There are only a couple of errors that get detected during scanning: unterminated strings and unrecognized characters. In jlox, the scanner reports those itself. In clox, the scanner produces a synthetic “error” token for that error and passes it over to the compiler. This way, the compiler knows an error occurred and can kick off error recovery before reporting it.
The novel part in clox’s Token type is how it represents the lexeme. In jlox, each Token stored the lexeme as its own separate little Java string. If we did that for clox, we’d have to figure out how to manage the memory for those strings. That’s especially hard since we pass tokens by value—multiple tokens could point to the same lexeme string. Ownership gets weird.

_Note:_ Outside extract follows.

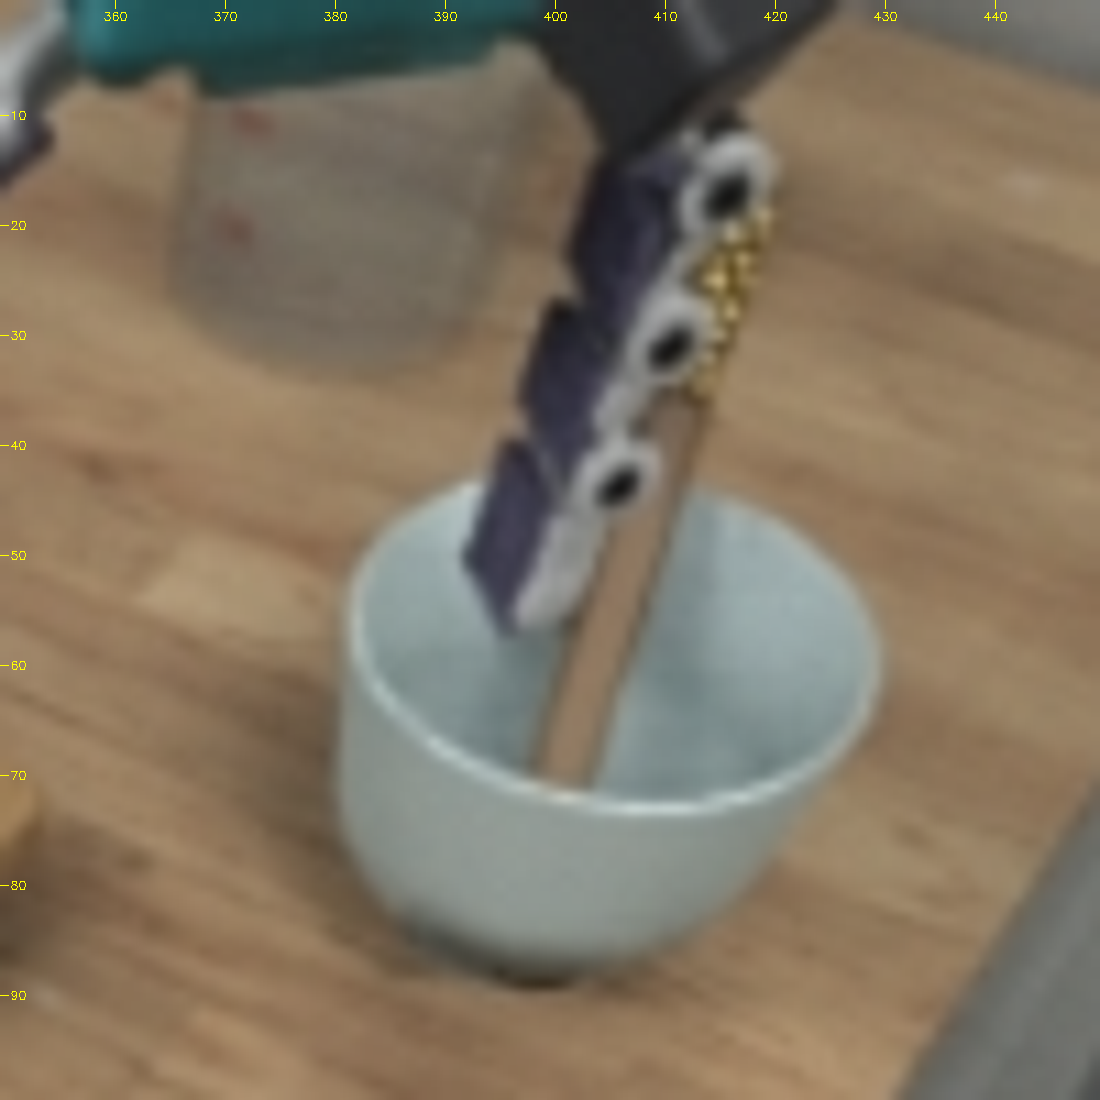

Instead, we use the original source string as our character store. We represent a lexeme by a pointer to its first character and the number of characters it contains. This means we don’t need to worry about managing memory for lexemes at all and we can freely copy tokens around. As long as the main source code string outlives all of the tokens, everything works fine.
16 . 2 . 1Scanning tokens
We’re ready to scan some tokens. We’ll work our way up to the complete implementation, starting with this:
add after initScanner()
Token scanToken() { scanner.start = scanner.current; if (isAtEnd()) return makeToken(TOKEN_EOF); return errorToken("Unexpected character."); }
Since each call to this function scans a complete token, we know we are at the
beginning of a new token when we enter the function. Thus, we set
scanner.start
to point to the current character so we remember where the
lexeme we’re about to scan starts.
Then we check to see if we’ve reached the end of the source code. If so, we return an EOF token and stop. This is a sentinel value that signals to the compiler to stop asking for more tokens.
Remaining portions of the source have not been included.